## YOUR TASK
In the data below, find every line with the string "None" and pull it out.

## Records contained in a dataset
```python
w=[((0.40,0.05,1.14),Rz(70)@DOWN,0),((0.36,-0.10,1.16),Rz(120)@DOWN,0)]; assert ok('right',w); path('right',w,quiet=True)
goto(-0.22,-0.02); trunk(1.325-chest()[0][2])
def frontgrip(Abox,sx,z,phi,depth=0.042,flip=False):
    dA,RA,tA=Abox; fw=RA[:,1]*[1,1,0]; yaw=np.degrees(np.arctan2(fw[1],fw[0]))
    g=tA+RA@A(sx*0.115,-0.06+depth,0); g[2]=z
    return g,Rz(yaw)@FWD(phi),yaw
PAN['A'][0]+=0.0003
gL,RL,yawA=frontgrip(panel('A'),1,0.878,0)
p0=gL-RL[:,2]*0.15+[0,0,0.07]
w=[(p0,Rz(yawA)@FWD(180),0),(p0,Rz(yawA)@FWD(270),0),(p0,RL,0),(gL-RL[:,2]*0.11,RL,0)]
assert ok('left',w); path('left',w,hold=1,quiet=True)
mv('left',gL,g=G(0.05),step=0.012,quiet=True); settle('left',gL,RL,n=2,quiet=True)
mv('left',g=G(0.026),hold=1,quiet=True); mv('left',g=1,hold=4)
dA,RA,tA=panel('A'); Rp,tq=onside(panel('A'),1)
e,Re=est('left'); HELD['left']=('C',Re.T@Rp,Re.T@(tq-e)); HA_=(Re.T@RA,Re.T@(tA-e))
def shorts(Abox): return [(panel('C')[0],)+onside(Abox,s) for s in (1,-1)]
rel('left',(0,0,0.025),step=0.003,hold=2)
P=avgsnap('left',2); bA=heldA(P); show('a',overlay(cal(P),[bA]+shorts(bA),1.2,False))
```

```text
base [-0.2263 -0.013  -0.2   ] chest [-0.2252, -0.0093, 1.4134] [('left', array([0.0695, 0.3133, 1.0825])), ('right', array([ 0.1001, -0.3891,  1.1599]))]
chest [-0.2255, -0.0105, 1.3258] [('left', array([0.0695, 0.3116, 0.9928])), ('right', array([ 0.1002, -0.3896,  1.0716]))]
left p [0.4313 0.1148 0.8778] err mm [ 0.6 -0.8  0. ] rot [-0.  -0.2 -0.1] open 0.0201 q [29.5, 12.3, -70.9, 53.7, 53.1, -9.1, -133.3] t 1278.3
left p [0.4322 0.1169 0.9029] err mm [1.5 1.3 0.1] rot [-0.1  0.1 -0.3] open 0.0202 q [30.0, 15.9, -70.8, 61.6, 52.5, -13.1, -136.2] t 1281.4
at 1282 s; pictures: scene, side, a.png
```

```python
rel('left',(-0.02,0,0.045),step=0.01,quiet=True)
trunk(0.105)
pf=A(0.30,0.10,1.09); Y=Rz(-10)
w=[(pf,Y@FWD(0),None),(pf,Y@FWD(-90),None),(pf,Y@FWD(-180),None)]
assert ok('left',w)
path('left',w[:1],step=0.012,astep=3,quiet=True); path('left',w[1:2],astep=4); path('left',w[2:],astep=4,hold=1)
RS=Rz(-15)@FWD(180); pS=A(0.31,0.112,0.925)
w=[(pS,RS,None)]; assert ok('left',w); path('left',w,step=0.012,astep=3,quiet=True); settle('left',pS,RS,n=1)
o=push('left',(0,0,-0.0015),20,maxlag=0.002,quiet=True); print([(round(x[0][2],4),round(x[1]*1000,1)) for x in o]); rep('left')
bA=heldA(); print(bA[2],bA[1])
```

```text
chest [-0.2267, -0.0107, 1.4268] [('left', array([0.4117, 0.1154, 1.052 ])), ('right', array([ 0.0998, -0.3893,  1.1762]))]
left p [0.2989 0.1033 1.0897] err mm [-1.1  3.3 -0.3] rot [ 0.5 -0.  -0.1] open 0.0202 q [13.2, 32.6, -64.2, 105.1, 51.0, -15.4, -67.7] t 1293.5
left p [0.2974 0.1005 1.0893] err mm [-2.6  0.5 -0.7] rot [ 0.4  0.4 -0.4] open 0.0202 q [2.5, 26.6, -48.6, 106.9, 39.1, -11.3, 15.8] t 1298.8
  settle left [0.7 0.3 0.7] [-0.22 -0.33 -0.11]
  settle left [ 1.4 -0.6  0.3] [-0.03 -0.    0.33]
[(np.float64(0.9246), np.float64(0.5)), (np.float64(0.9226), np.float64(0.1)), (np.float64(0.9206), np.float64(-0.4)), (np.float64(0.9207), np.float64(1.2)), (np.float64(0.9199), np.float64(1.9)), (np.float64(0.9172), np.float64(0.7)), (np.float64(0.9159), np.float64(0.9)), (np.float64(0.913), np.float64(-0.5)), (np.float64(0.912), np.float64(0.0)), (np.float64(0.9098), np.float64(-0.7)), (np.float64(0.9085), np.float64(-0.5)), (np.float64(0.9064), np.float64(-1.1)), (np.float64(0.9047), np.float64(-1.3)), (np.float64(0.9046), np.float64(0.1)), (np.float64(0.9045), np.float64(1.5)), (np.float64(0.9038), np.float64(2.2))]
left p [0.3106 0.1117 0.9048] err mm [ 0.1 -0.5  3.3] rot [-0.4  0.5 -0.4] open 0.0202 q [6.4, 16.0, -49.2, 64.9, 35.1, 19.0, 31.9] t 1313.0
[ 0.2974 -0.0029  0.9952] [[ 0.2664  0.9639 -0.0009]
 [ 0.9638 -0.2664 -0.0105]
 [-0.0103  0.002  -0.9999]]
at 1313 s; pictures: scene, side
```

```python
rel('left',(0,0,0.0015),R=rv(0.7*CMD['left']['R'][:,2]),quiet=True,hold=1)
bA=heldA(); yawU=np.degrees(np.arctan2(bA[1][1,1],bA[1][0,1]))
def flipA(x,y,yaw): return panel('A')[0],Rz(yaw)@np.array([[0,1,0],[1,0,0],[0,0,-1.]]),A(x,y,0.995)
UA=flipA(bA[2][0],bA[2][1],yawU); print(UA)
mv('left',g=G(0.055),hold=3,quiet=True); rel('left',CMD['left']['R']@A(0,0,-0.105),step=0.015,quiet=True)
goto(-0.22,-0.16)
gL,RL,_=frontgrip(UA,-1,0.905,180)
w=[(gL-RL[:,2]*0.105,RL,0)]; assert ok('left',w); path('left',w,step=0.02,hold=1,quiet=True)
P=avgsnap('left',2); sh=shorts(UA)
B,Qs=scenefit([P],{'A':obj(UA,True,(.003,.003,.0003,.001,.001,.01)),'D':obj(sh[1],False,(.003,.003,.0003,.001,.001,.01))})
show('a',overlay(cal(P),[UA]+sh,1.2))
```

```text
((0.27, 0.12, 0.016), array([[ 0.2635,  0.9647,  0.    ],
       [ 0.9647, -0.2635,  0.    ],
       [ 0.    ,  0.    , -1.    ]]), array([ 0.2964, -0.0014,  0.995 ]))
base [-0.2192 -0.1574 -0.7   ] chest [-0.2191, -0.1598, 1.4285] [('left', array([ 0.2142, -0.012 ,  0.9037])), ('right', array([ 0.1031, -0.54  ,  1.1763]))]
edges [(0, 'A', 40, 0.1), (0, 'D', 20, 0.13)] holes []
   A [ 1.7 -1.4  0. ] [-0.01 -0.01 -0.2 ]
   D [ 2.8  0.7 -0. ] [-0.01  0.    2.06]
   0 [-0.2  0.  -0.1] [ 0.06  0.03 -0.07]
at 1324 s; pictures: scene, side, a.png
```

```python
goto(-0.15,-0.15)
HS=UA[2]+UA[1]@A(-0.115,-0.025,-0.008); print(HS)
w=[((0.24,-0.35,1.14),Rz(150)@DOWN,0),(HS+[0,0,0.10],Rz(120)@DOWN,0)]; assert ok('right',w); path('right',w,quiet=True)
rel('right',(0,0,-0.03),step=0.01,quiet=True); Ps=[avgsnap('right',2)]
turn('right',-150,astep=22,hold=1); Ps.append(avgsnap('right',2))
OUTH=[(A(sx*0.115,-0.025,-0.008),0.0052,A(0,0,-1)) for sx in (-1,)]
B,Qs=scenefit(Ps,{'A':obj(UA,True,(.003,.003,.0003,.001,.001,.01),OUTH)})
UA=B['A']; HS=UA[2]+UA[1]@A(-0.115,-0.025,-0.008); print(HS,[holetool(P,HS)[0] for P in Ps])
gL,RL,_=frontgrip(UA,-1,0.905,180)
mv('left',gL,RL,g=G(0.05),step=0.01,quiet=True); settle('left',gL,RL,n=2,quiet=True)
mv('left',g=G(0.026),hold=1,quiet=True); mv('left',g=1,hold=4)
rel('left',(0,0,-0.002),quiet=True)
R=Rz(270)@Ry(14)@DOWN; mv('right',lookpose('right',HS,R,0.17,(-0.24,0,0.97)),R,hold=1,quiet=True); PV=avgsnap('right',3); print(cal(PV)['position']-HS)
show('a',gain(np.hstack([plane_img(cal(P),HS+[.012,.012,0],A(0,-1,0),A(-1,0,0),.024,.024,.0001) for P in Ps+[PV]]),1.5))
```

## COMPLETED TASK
w=[(pf,Y@FWD(0),None),(pf,Y@FWD(-90),None),(pf,Y@FWD(-180),None)]
w=[(pS,RS,None)]; assert ok('left',w); path('left',w,step=0.012,astep=3,quiet=True); settle('left',pS,RS,n=1)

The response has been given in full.